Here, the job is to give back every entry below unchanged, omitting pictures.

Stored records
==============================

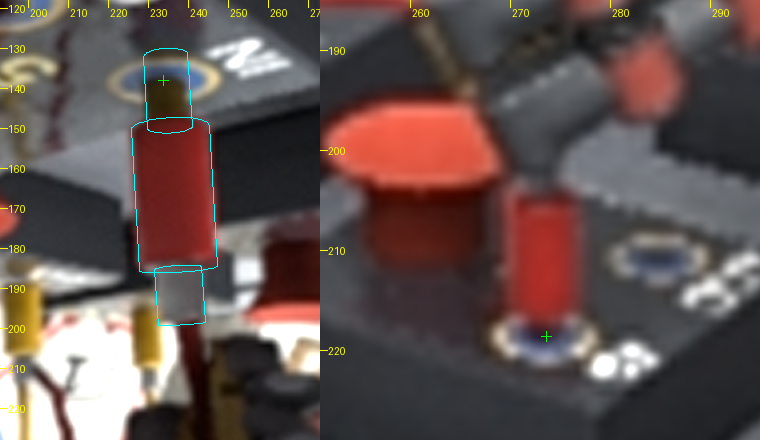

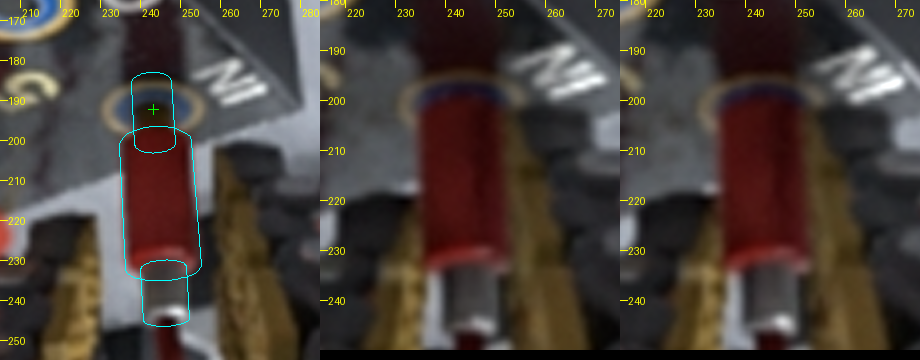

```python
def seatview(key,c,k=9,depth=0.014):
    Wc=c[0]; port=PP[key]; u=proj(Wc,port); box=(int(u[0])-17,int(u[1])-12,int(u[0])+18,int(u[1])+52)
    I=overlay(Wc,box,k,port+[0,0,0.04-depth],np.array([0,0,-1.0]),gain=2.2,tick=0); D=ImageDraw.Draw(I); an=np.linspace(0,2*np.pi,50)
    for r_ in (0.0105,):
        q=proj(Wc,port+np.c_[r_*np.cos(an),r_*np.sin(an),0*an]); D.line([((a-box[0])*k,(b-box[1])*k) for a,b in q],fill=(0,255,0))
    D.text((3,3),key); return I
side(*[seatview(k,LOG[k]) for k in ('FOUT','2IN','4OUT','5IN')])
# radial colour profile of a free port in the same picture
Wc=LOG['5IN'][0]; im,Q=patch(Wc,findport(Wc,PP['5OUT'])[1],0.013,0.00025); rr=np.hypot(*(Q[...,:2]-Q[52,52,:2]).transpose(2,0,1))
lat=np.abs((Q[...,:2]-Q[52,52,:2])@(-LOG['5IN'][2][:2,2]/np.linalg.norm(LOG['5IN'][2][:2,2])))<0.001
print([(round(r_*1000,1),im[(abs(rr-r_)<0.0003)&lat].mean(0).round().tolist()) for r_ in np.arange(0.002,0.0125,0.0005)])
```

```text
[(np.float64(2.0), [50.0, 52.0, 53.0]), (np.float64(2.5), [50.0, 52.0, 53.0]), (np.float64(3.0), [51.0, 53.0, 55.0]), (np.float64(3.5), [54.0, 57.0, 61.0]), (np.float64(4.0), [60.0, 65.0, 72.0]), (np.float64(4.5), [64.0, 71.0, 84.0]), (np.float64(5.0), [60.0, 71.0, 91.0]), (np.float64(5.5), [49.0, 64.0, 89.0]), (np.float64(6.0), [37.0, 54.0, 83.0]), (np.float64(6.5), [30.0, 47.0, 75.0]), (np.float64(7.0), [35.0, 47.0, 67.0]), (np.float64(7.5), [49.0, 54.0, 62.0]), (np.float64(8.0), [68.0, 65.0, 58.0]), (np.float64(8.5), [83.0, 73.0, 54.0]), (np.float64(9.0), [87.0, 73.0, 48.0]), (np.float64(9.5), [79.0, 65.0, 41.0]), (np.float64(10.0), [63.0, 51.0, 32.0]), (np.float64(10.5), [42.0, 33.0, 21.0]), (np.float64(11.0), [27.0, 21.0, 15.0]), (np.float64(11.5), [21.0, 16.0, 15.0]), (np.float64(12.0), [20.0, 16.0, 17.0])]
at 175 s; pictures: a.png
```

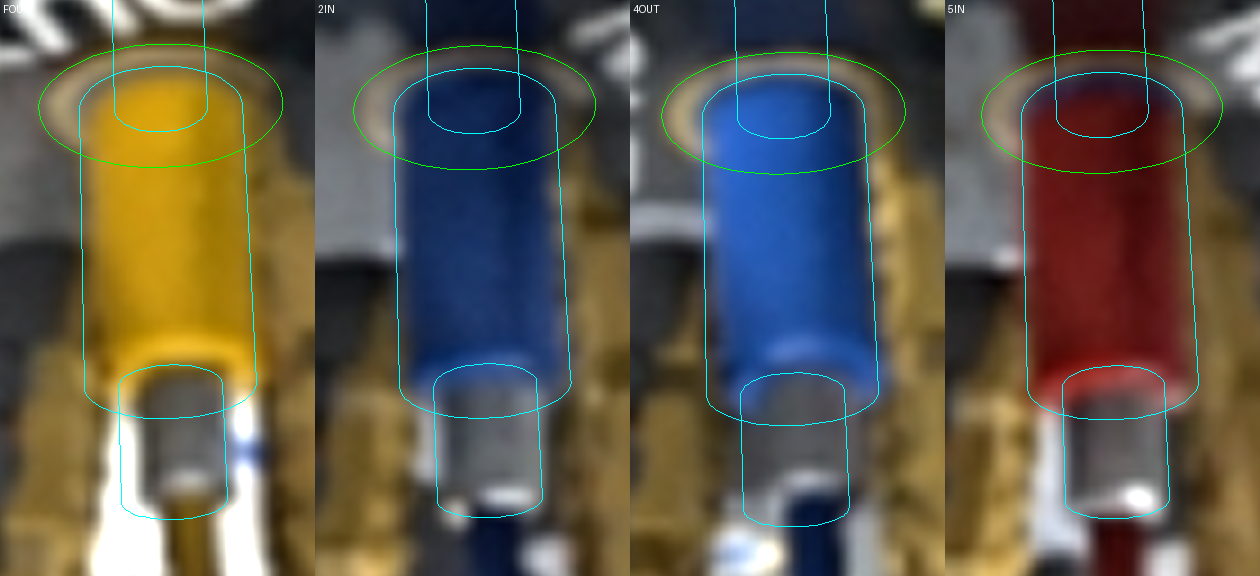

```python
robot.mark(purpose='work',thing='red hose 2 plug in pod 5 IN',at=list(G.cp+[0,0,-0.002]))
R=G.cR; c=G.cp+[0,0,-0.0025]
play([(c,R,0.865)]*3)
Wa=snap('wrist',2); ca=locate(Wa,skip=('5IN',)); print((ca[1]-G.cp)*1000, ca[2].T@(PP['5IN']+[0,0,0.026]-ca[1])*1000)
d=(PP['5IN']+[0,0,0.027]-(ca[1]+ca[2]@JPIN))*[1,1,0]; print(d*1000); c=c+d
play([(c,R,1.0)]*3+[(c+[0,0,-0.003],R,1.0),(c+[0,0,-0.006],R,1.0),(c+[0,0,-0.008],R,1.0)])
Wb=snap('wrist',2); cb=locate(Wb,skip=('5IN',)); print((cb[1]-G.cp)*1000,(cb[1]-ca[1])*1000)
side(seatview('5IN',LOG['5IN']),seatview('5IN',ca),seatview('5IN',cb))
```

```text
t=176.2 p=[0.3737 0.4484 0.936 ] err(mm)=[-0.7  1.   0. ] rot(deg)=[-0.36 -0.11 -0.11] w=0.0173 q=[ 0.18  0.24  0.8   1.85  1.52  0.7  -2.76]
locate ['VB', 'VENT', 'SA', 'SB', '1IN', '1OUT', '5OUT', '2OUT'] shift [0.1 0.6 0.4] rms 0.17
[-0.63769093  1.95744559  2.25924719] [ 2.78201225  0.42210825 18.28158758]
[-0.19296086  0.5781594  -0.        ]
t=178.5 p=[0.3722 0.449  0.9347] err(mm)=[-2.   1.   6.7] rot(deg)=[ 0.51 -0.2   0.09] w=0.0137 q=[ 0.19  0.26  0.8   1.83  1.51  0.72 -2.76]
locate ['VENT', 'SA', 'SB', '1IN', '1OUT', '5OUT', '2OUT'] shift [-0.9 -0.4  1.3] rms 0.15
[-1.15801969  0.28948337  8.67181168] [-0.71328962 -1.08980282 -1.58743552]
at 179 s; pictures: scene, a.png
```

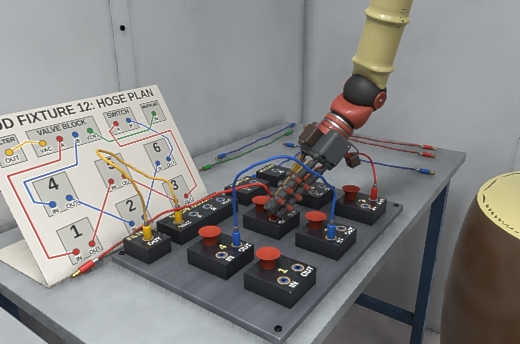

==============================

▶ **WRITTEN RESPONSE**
```python
def seatview(key,c,k=9,depth=0.014):
    Wc=c[0]; port=PP[key]; u=proj(Wc,port); box=(int(u[0])-17,int(u[1])-12,int(u[0])+18,int(u[1])+52)
    I=overlay(Wc,box,k,port+[0,0,0.04-depth],np.array([0,0,-1.0]),gain=2.2,tick=0); D=ImageDraw.Draw(I); an=np.linspace(0,2*np.pi,50)
    for r_ in (0.0105,):
        q=proj(Wc,port+np.c_[r_*np.cos(an),r_*np.sin(an),0*an]); D.line([((a-box[0])*k,(b-box[1])*k) for a,b in q],fill=(0,255,0))
    D.text((3,3),key); return I
side(*[seatview(k,LOG[k]) for k in ('FOUT','2IN','4OUT','5IN')])
# radial colour profile of a free port in the same picture
Wc=LOG['5IN'][0]; im,Q=patch(Wc,findport(Wc,PP['5OUT'])[1],0.013,0.00025); rr=np.hypot(*(Q[...,:2]-Q[52,52,:2]).transpose(2,0,1))
lat=np.abs((Q[...,:2]-Q[52,52,:2])@(-LOG['5IN'][2][:2,2]/np.linalg.norm(LOG['5IN'][2][:2,2])))<0.001
print([(round(r_*1000,1),im[(abs(rr-r_)<0.0003)&lat].mean(0).round().tolist()) for r_ in np.arange(0.002,0.0125,0.0005)])
```

```text
[(np.float64(2.0), [50.0, 52.0, 53.0]), (np.float64(2.5), [50.0, 52.0, 53.0]), (np.float64(3.0), [51.0, 53.0, 55.0]), (np.float64(3.5), [54.0, 57.0, 61.0]), (np.float64(4.0), [60.0, 65.0, 72.0]), (np.float64(4.5), [64.0, 71.0, 84.0]), (np.float64(5.0), [60.0, 71.0, 91.0]), (np.float64(5.5), [49.0, 64.0, 89.0]), (np.float64(6.0), [37.0, 54.0, 83.0]), (np.float64(6.5), [30.0, 47.0, 75.0]), (np.float64(7.0), [35.0, 47.0, 67.0]), (np.float64(7.5), [49.0, 54.0, 62.0]), (np.float64(8.0), [68.0, 65.0, 58.0]), (np.float64(8.5), [83.0, 73.0, 54.0]), (np.float64(9.0), [87.0, 73.0, 48.0]), (np.float64(9.5), [79.0, 65.0, 41.0]), (np.float64(10.0), [63.0, 51.0, 32.0]), (np.float64(10.5), [42.0, 33.0, 21.0]), (np.float64(11.0), [27.0, 21.0, 15.0]), (np.float64(11.5), [21.0, 16.0, 15.0]), (np.float64(12.0), [20.0, 16.0, 17.0])]
at 175 s; pictures: a.png
```


```python
robot.mark(purpose='work',thing='red hose 2 plug in pod 5 IN',at=list(G.cp+[0,0,-0.002]))
R=G.cR; c=G.cp+[0,0,-0.0025]
play([(c,R,0.865)]*3)
Wa=snap('wrist',2); ca=locate(Wa,skip=('5IN',)); print((ca[1]-G.cp)*1000, ca[2].T@(PP['5IN']+[0,0,0.026]-ca[1])*1000)
d=(PP['5IN']+[0,0,0.027]-(ca[1]+ca[2]@JPIN))*[1,1,0]; print(d*1000); c=c+d
play([(c,R,1.0)]*3+[(c+[0,0,-0.003],R,1.0),(c+[0,0,-0.006],R,1.0),(c+[0,0,-0.008],R,1.0)])
Wb=snap('wrist',2); cb=locate(Wb,skip=('5IN',)); print((cb[1]-G.cp)*1000,(cb[1]-ca[1])*1000)
side(seatview('5IN',LOG['5IN']),seatview('5IN',ca),seatview('5IN',cb))
```

```text
t=176.2 p=[0.3737 0.4484 0.936 ] err(mm)=[-0.7  1.   0. ] rot(deg)=[-0.36 -0.11 -0.11] w=0.0173 q=[ 0.18  0.24  0.8   1.85  1.52  0.7  -2.76]
locate ['VB', 'VENT', 'SA', 'SB', '1IN', '1OUT', '5OUT', '2OUT'] shift [0.1 0.6 0.4] rms 0.17
[-0.63769093  1.95744559  2.25924719] [ 2.78201225  0.42210825 18.28158758]
[-0.19296086  0.5781594  -0.        ]
t=178.5 p=[0.3722 0.449  0.9347] err(mm)=[-2.   1.   6.7] rot(deg)=[ 0.51 -0.2   0.09] w=0.0137 q=[ 0.19  0.26  0.8   1.83  1.51  0.72 -2.76]
locate ['VENT', 'SA', 'SB', '1IN', '1OUT', '5OUT', '2OUT'] shift [-0.9 -0.4  1.3] rms 0.15
[-1.15801969  0.28948337  8.67181168] [-0.71328962 -1.08980282 -1.58743552]
at 179 s; pictures: scene, a.png
```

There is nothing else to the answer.